Wednesday, March 10, 2010

Where does Morality come from?

[Note: This is an expansion of some points in my previous post]

Morality is a fundamental necessity in any society. Everyone has some sort of moral code, however fractured or distorted it might be. But where does it come from? There are, as I have said, three basic options. Morality is either:

1. Private: I decide for myself what is good and bad, recognising that other people construct their own moralities. This is a postmodern option, as in postmodernism absolute truth is unknowable, and therefore nothing can be absolutely true or false, even in the moral sphere. Yet in practice this would break down completely, there can be no basis for making moral judgements of another's actions that is outside of themselves. I once met a man whose sole basis for making moral judgements was sincerity. "To your own self be true", as Ibsen puts it in Peer Gynt (tellingly, the difference between the 'good' philosophy in that play, and the evil of the trolls is concern for others, the troll version is "To your own self be true - and to hell with the rest of the world!"). This man thus concluded that Hitler was morally good, because as far as he could tell, Hitler was always sincere! While it may have some attractions in the abstract, privatised morality is horrible when considered in the concrete. It may sound good when proposed by a French philosopher, but loses its charm when used to defend mass-murder.

2. Social: Morality is a result of society, and society is the final arbiter. This is probably the position held by most people today. It fits well with an evoutionary worldview, allowing us to look down on previous ages as holding to a "less developed morality." It has the advantage over the purely personal view of morality that it governs whole societies, and thus can be the basis of making laws. But it is not without its own problems. Chief among them is that there must be a definition of "society" for it to work. Who is "Society"? The government? Then Anti-Semitism was moral in Nazi Germany. 51% of the population? This is the reason why modern goverments get so bogged down when they try to change the law on certain issues - because there is no working definition of society that they can use. And, in the modern world, with rapid communications, where is the boundary of society? Is it to be found at the national borders or not?

Another pitfall of a social or societal definition of morality is that it logically robs men of the ability to make moral criticisms of society. If enough people think slavery is right, then it is right, and the man who criticises it, he is wrong. Now, very few people actually hold this position consistently - but that is rather my point, that examined carefully a purely societal view of morality breaks down. According to this system, what is right and wrong changes according to time and place.

3. Empirical: This is an attempt to construct a "scientific" morality, based on observation. Natural science, by its very nature, can only observe what is. Here is the pitfall, logically the result of an empirical morality is that "Whatever is, is right." It is in fact subject to the same pitfall as Societal morality, that it robs men of the ability to criticise what is happening, and lacks the control of public outrage that societal morality has. An empirical morality says, "Africans enslave their fellows, therefore we can buy those enslaved African from the Africans who enslaved them, because the system of slavery is." Logically considered an empirical morality is impossible.

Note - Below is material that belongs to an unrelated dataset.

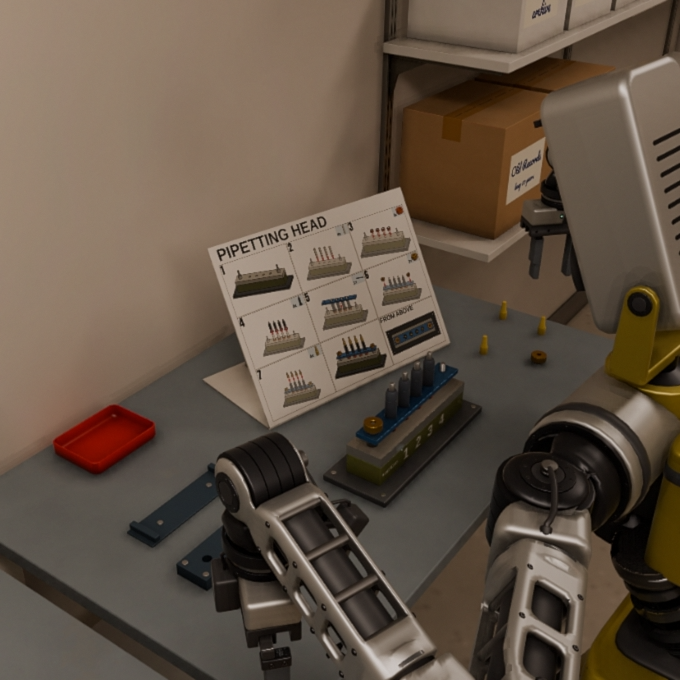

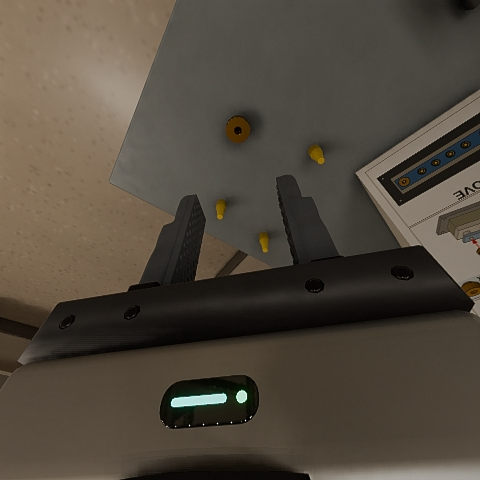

4. Transcendental: Morality is determined by an authority outside of man, the creator God, and is true for all people in all places and at all times. Thus if an individual or group depart from this morality, they can be criticised and called back to the transcendent and absolute standard. The standard is not man, man is subject to it. This position is both logically coherent and workable. It has been the basis for law for most of human history.

Of course, we are then left with the question as to which of the competing truth claims of various religions is true. On that matter I am confident that, weighed fairly, the Bible will be proven to be the truth.